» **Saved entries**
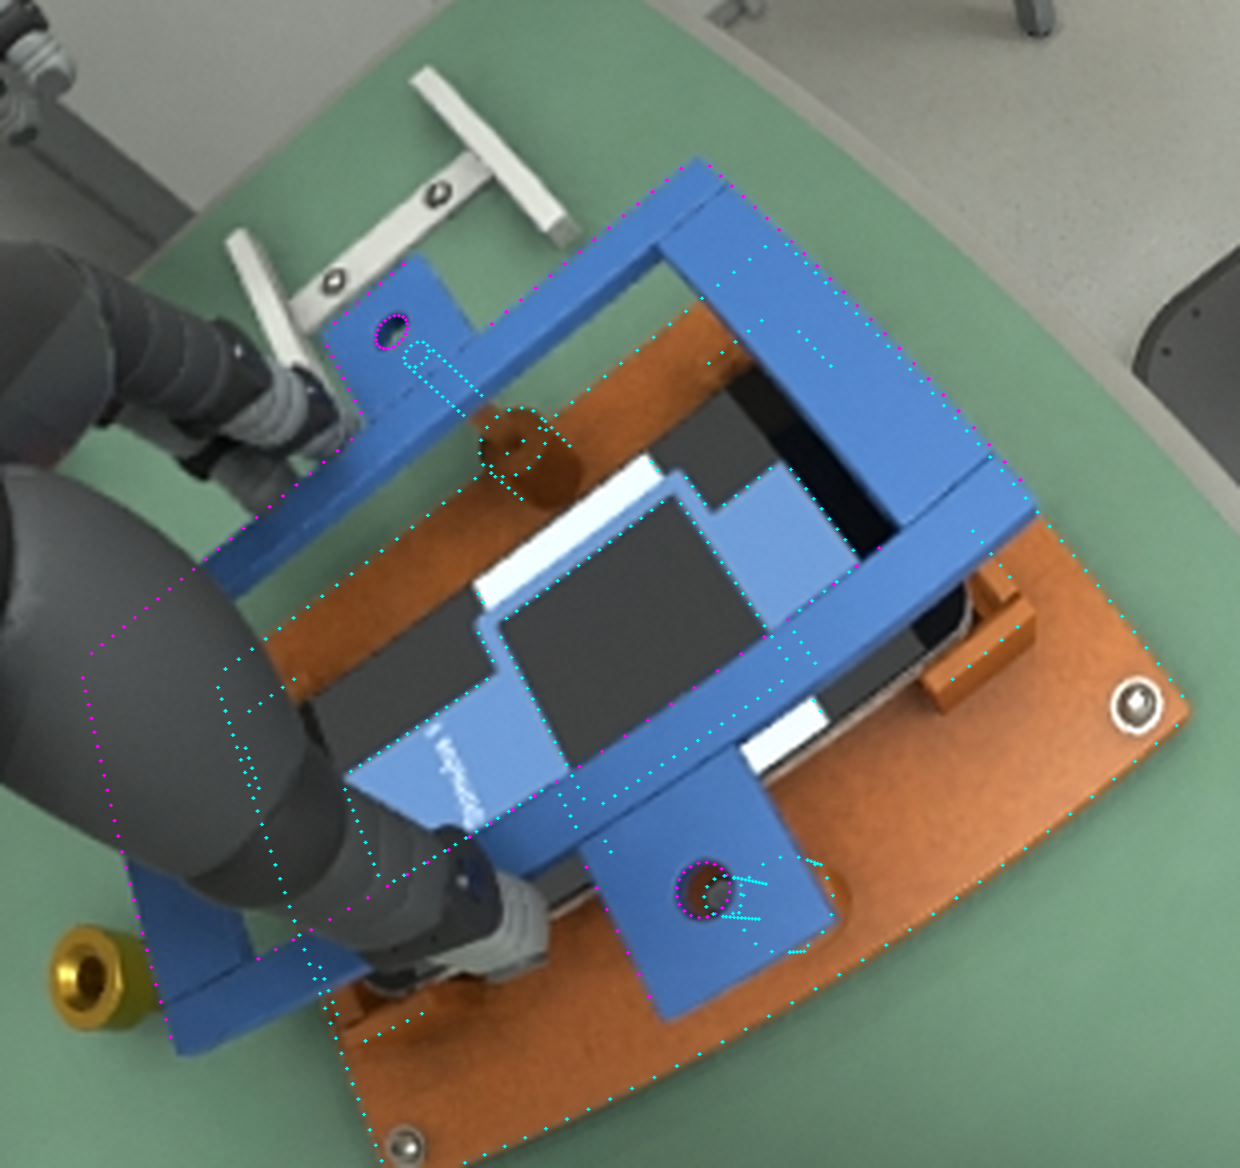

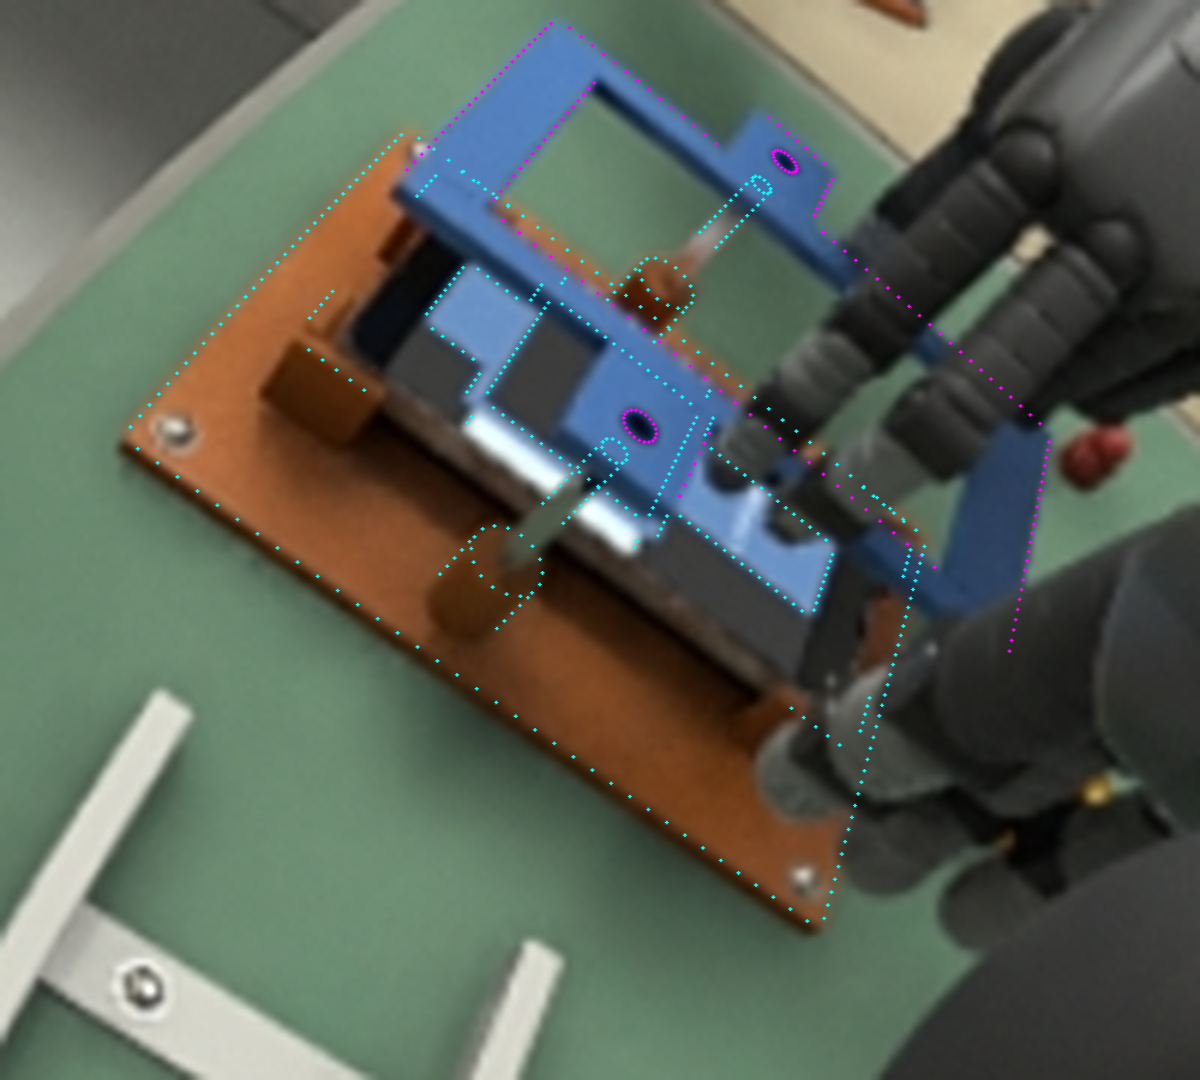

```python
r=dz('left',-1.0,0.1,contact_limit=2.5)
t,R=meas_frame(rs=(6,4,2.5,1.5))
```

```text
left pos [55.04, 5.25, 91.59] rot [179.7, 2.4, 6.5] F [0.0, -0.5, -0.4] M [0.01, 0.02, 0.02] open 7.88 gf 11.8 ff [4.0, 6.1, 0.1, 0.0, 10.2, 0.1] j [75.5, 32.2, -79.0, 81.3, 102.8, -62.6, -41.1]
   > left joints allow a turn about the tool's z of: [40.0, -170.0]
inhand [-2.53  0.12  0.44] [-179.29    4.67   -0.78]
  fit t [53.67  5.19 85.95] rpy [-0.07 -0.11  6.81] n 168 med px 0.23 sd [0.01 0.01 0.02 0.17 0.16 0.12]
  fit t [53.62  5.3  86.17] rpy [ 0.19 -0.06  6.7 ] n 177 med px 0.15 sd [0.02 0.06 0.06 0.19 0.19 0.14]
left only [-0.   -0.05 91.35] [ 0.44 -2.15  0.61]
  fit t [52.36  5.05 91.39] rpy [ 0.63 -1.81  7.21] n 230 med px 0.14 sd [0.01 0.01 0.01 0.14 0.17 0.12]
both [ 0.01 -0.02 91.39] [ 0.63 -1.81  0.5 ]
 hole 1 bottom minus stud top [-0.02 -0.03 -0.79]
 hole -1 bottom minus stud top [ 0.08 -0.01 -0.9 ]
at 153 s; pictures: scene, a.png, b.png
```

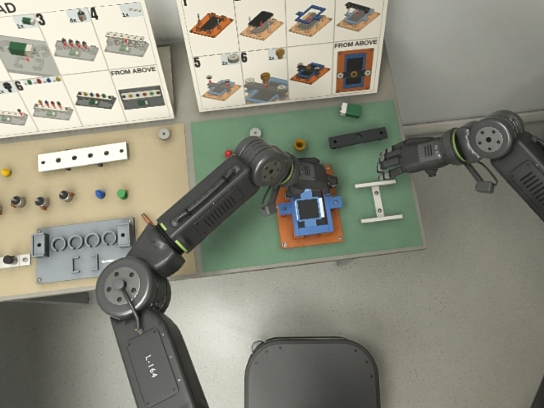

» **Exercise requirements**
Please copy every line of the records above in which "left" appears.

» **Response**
r=dz('left',-1.0,0.1,contact_limit=2.5)
left pos [55.04, 5.25, 91.59] rot [179.7, 2.4, 6.5] F [0.0, -0.5, -0.4] M [0.01, 0.02, 0.02] open 7.88 gf 11.8 ff [4.0, 6.1, 0.1, 0.0, 10.2, 0.1] j [75.5, 32.2, -79.0, 81.3, 102.8, -62.6, -41.1]
   > left joints allow a turn about the tool's z of: [40.0, -170.0]
left only [-0.   -0.05 91.35] [ 0.44 -2.15  0.61]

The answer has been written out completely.